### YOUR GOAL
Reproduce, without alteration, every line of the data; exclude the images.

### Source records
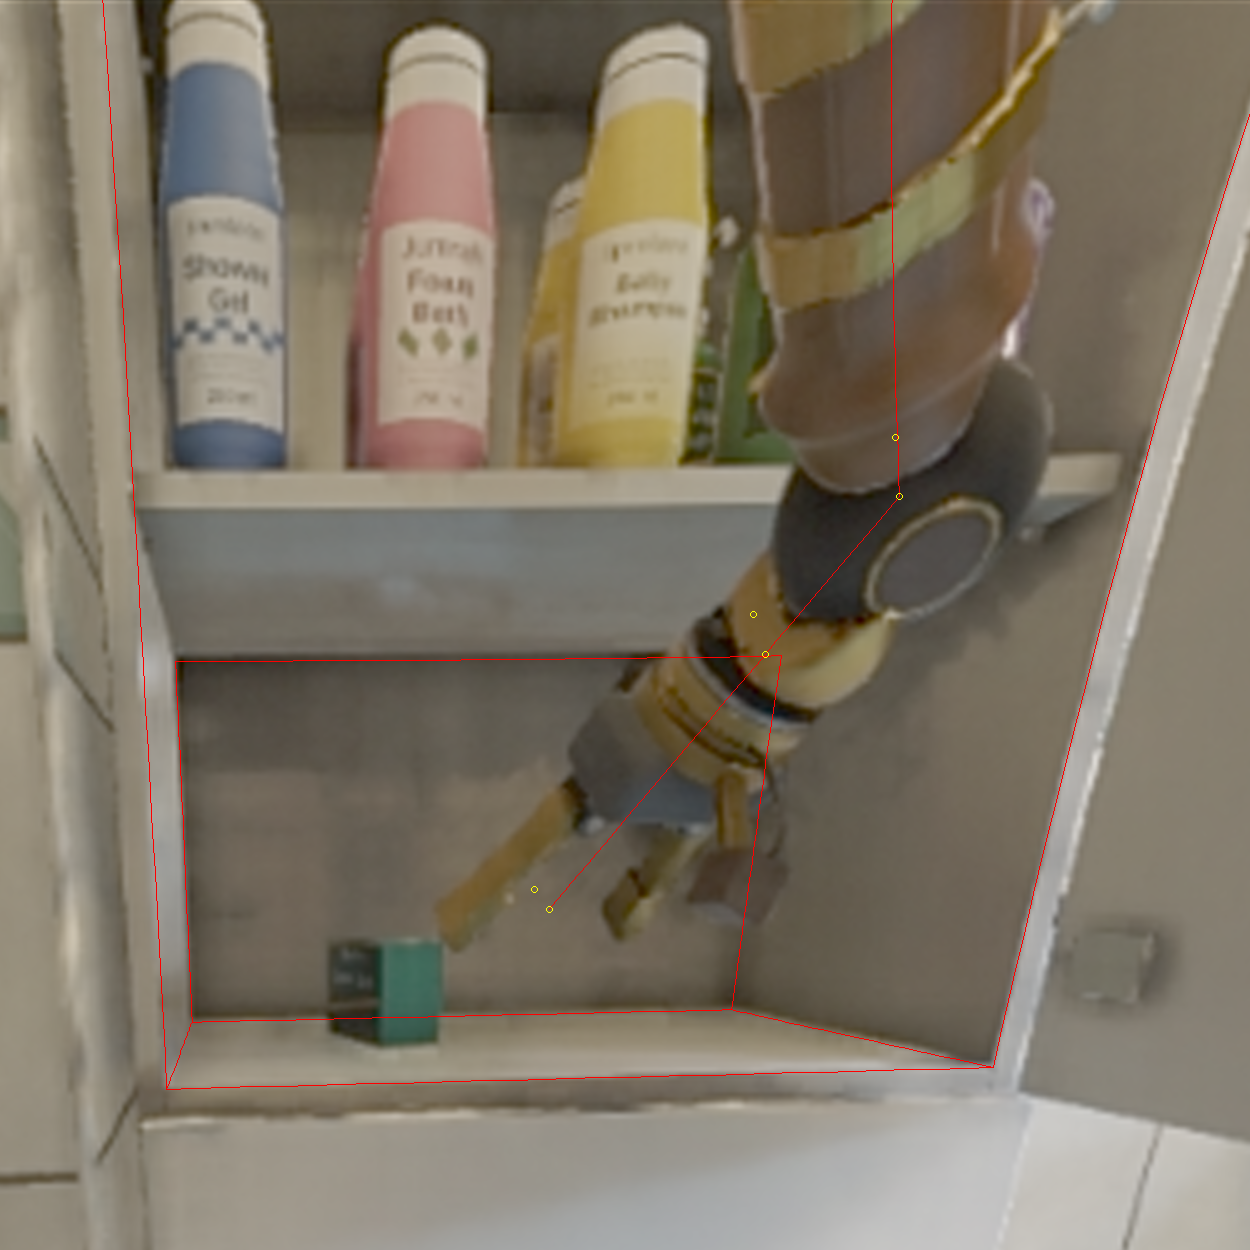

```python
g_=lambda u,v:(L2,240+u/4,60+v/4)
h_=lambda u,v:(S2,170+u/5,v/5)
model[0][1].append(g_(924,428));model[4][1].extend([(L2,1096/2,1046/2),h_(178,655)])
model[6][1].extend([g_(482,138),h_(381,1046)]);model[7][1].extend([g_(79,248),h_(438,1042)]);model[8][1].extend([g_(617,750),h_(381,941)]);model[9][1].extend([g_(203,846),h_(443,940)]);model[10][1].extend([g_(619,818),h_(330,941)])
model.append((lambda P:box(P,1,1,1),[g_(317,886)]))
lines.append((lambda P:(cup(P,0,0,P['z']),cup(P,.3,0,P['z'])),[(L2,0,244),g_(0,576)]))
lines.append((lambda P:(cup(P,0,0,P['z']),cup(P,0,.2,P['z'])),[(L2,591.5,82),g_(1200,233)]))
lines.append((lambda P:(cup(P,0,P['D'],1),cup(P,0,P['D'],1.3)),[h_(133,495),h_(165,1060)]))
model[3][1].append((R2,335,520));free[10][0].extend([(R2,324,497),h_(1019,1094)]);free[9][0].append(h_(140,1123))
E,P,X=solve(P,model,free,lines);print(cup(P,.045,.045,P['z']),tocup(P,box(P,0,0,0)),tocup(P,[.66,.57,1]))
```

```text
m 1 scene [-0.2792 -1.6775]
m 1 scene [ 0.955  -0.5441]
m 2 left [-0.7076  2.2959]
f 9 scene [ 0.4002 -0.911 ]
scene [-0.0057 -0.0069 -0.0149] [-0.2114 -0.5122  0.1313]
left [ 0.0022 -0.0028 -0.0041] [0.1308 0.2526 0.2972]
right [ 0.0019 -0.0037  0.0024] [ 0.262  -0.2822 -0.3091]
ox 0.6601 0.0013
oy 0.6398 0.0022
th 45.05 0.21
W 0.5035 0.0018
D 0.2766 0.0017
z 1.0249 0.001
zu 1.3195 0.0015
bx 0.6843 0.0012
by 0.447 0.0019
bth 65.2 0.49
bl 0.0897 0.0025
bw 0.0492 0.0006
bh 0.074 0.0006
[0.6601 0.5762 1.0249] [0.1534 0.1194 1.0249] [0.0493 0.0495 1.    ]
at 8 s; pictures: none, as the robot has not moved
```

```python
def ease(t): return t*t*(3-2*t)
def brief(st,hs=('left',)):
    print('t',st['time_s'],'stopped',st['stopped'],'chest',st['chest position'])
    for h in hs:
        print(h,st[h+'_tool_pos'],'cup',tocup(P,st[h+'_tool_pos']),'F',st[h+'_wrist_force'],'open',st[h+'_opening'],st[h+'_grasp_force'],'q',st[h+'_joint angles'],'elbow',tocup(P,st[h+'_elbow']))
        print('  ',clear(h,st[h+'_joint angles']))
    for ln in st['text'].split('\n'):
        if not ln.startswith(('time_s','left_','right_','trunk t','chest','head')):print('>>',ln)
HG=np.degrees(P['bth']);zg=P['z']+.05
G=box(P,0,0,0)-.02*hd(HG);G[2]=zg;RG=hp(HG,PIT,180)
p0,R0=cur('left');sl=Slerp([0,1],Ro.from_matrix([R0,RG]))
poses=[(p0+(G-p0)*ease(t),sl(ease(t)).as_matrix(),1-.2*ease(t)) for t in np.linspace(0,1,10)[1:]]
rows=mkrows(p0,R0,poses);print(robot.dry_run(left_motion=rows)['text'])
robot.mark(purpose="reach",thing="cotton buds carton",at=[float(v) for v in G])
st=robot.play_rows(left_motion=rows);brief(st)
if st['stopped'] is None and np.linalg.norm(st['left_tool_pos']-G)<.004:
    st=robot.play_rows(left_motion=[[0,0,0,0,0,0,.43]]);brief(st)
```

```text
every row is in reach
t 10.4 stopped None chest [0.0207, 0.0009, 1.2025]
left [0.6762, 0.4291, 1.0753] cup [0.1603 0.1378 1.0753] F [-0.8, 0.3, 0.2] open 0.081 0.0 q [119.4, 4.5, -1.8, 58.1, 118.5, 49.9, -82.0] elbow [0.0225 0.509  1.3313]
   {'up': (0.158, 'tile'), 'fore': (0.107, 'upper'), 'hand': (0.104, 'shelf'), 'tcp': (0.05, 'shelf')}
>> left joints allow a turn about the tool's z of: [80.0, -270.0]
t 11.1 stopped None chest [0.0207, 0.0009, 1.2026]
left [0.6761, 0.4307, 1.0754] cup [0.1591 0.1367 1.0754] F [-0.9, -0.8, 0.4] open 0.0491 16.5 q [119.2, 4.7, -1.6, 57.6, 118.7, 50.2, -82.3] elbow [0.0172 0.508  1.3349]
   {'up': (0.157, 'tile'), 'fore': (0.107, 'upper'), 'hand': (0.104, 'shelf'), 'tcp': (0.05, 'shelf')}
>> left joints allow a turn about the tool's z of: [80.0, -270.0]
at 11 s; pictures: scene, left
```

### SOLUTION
```python
g_=lambda u,v:(L2,240+u/4,60+v/4)
h_=lambda u,v:(S2,170+u/5,v/5)
model[0][1].append(g_(924,428));model[4][1].extend([(L2,1096/2,1046/2),h_(178,655)])
model[6][1].extend([g_(482,138),h_(381,1046)]);model[7][1].extend([g_(79,248),h_(438,1042)]);model[8][1].extend([g_(617,750),h_(381,941)]);model[9][1].extend([g_(203,846),h_(443,940)]);model[10][1].extend([g_(619,818),h_(330,941)])
model.append((lambda P:box(P,1,1,1),[g_(317,886)]))
lines.append((lambda P:(cup(P,0,0,P['z']),cup(P,.3,0,P['z'])),[(L2,0,244),g_(0,576)]))
lines.append((lambda P:(cup(P,0,0,P['z']),cup(P,0,.2,P['z'])),[(L2,591.5,82),g_(1200,233)]))
lines.append((lambda P:(cup(P,0,P['D'],1),cup(P,0,P['D'],1.3)),[h_(133,495),h_(165,1060)]))
model[3][1].append((R2,335,520));free[10][0].extend([(R2,324,497),h_(1019,1094)]);free[9][0].append(h_(140,1123))
E,P,X=solve(P,model,free,lines);print(cup(P,.045,.045,P['z']),tocup(P,box(P,0,0,0)),tocup(P,[.66,.57,1]))
```

```text
m 1 scene [-0.2792 -1.6775]
m 1 scene [ 0.955  -0.5441]
m 2 left [-0.7076  2.2959]
f 9 scene [ 0.4002 -0.911 ]
scene [-0.0057 -0.0069 -0.0149] [-0.2114 -0.5122  0.1313]
left [ 0.0022 -0.0028 -0.0041] [0.1308 0.2526 0.2972]
right [ 0.0019 -0.0037  0.0024] [ 0.262  -0.2822 -0.3091]
ox 0.6601 0.0013
oy 0.6398 0.0022
th 45.05 0.21
W 0.5035 0.0018
D 0.2766 0.0017
z 1.0249 0.001
zu 1.3195 0.0015
bx 0.6843 0.0012
by 0.447 0.0019
bth 65.2 0.49
bl 0.0897 0.0025
bw 0.0492 0.0006
bh 0.074 0.0006
[0.6601 0.5762 1.0249] [0.1534 0.1194 1.0249] [0.0493 0.0495 1.    ]
at 8 s; pictures: none, as the robot has not moved
```

```python
def ease(t): return t*t*(3-2*t)
def brief(st,hs=('left',)):
    print('t',st['time_s'],'stopped',st['stopped'],'chest',st['chest position'])
    for h in hs:
        print(h,st[h+'_tool_pos'],'cup',tocup(P,st[h+'_tool_pos']),'F',st[h+'_wrist_force'],'open',st[h+'_opening'],st[h+'_grasp_force'],'q',st[h+'_joint angles'],'elbow',tocup(P,st[h+'_elbow']))
        print('  ',clear(h,st[h+'_joint angles']))
    for ln in st['text'].split('\n'):
        if not ln.startswith(('time_s','left_','right_','trunk t','chest','head')):print('>>',ln)
HG=np.degrees(P['bth']);zg=P['z']+.05
G=box(P,0,0,0)-.02*hd(HG);G[2]=zg;RG=hp(HG,PIT,180)
p0,R0=cur('left');sl=Slerp([0,1],Ro.from_matrix([R0,RG]))
poses=[(p0+(G-p0)*ease(t),sl(ease(t)).as_matrix(),1-.2*ease(t)) for t in np.linspace(0,1,10)[1:]]
rows=mkrows(p0,R0,poses);print(robot.dry_run(left_motion=rows)['text'])
robot.mark(purpose="reach",thing="cotton buds carton",at=[float(v) for v in G])
st=robot.play_rows(left_motion=rows);brief(st)
if st['stopped'] is None and np.linalg.norm(st['left_tool_pos']-G)<.004:
    st=robot.play_rows(left_motion=[[0,0,0,0,0,0,.43]]);brief(st)
```

```text
every row is in reach
t 10.4 stopped None chest [0.0207, 0.0009, 1.2025]
left [0.6762, 0.4291, 1.0753] cup [0.1603 0.1378 1.0753] F [-0.8, 0.3, 0.2] open 0.081 0.0 q [119.4, 4.5, -1.8, 58.1, 118.5, 49.9, -82.0] elbow [0.0225 0.509  1.3313]
   {'up': (0.158, 'tile'), 'fore': (0.107, 'upper'), 'hand': (0.104, 'shelf'), 'tcp': (0.05, 'shelf')}
>> left joints allow a turn about the tool's z of: [80.0, -270.0]
t 11.1 stopped None chest [0.0207, 0.0009, 1.2026]
left [0.6761, 0.4307, 1.0754] cup [0.1591 0.1367 1.0754] F [-0.9, -0.8, 0.4] open 0.0491 16.5 q [119.2, 4.7, -1.6, 57.6, 118.7, 50.2, -82.3] elbow [0.0172 0.508  1.3349]
   {'up': (0.157, 'tile'), 'fore': (0.107, 'upper'), 'hand': (0.104, 'shelf'), 'tcp': (0.05, 'shelf')}
>> left joints allow a turn about the tool's z of: [80.0, -270.0]
at 11 s; pictures: scene, left
```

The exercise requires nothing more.